Menurutnya, hingga saat ini tidak pernah ada instruksi ataupun arahan dari Dinas Pendidikan Kabupaten Luwu Timur kepada para kepala sekolah untuk memasang iklan ucapan selamat di media. Ia juga menegaskan bahwa penggunaan dana BOS untuk keperluan tersebut tidak dibenarkan.
“Kalaupun ada kepala sekolah yang memasang iklan, itu merupakan kehendak pribadi. Tidak pernah ada arahan dari dinas, apalagi sampai menggunakan dana BOS sekolah,” tegasnya.
Batman juga menanggapi adanya informasi bahwa oknum wartawan mendatangi sejumlah sekolah dengan menawarkan pemasangan iklan sambil mencatut nama Dinas Pendidikan Luwu Timur. Menurutnya, jika hal tersebut terjadi, maka hal itu berada di luar tanggung jawab pihaknya.
“Kami tidak mengetahui jika ada oknum yang datang menawarkan iklan dengan mencatut nama Dinas Pendidikan. Jika ada hal seperti itu, tentu berada di luar tanggung jawab kami sebagai koordinator kepala sekolah,” katanya.

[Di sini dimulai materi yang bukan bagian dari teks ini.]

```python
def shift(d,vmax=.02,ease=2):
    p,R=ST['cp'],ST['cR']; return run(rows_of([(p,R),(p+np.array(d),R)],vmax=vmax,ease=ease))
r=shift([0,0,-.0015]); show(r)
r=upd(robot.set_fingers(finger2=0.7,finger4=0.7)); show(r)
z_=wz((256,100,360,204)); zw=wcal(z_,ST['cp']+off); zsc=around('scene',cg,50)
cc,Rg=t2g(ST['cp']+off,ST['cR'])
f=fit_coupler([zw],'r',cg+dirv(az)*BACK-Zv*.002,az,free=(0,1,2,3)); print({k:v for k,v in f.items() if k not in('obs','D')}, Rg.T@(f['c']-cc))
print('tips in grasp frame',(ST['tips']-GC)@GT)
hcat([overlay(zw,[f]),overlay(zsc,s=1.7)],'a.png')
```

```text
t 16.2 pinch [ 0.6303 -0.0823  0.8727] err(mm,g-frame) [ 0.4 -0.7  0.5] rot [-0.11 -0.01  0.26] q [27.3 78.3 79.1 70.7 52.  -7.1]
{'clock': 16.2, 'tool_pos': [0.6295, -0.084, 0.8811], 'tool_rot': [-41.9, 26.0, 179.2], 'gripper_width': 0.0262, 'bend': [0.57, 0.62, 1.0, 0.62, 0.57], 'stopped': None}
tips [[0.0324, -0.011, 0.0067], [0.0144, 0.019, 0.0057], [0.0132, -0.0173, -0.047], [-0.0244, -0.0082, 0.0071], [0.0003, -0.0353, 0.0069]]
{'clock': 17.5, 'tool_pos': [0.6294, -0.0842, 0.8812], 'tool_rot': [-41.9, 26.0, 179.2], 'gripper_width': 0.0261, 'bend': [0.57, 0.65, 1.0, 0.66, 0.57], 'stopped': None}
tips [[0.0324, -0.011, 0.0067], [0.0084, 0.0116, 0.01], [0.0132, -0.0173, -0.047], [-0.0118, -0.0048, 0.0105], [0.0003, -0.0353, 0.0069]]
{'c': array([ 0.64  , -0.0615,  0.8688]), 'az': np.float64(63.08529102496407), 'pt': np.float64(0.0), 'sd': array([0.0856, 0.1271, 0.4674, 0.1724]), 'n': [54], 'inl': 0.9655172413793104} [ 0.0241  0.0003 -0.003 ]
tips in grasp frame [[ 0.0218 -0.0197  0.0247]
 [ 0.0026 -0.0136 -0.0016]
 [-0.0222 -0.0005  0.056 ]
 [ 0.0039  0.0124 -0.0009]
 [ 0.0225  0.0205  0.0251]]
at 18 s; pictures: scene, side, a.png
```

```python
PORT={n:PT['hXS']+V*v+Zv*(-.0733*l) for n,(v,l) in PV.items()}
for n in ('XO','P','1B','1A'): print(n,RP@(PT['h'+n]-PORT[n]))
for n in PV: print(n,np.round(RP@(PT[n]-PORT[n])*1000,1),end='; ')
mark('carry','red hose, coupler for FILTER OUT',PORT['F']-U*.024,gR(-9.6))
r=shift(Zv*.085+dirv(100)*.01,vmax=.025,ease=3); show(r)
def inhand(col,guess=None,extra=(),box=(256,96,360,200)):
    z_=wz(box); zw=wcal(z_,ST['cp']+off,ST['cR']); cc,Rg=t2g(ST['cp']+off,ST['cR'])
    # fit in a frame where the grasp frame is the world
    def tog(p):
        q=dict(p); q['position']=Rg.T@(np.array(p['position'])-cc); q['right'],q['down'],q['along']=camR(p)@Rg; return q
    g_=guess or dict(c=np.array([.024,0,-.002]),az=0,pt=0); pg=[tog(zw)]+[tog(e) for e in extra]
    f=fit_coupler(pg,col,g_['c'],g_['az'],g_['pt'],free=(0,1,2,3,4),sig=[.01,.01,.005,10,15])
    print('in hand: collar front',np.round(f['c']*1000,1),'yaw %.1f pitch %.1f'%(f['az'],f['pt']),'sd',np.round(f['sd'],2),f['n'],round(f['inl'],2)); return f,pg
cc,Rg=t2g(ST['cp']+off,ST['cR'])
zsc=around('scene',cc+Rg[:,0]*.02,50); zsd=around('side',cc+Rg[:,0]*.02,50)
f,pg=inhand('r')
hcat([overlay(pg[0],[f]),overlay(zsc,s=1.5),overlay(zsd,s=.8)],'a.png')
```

Hal senada disampaikan Kepala Bidang Pembinaan Sekolah Dasar Dinas Pendidikan Luwu Timur, Agus Saman. Ia menegaskan bahwa Dinas Pendidikan tidak pernah mengarahkan ataupun memerintahkan kepala sekolah untuk memasang iklan ucapan selamat pelantikan Bupati dan Wakil Bupati Luwu Timur.
Menurut Agus, kabar mengenai penggunaan dana BOS untuk membayar iklan juga tidak berdasar. Ia menilai hal tersebut tidak mungkin terjadi karena penggunaan dana BOS telah diatur secara ketat melalui petunjuk teknis (juknis).
“Setahu saya itu tidak mungkin, karena penggunaan dana BOS sudah diatur dalam juknis. Tidak mungkin dana tersebut digunakan untuk membayar iklan di media,” jelas Agus.
Sejumlah kepala sekolah SD dan SMP di Luwu Timur yang dikonfirmasi juga membantah adanya penggunaan dana BOS untuk pemasangan iklan tersebut. Mereka menegaskan bahwa tidak pernah ada arahan dari Dinas Pendidikan terkait pemasangan iklan ucapan selamat.
“Jika pun ada iklan ucapan selamat yang kami pasang, itu menggunakan dana pribadi. Kami juga tidak pernah mendapat arahan dari Dinas Pendidikan untuk memasang iklan,” ujar salah seorang kepala sekolah.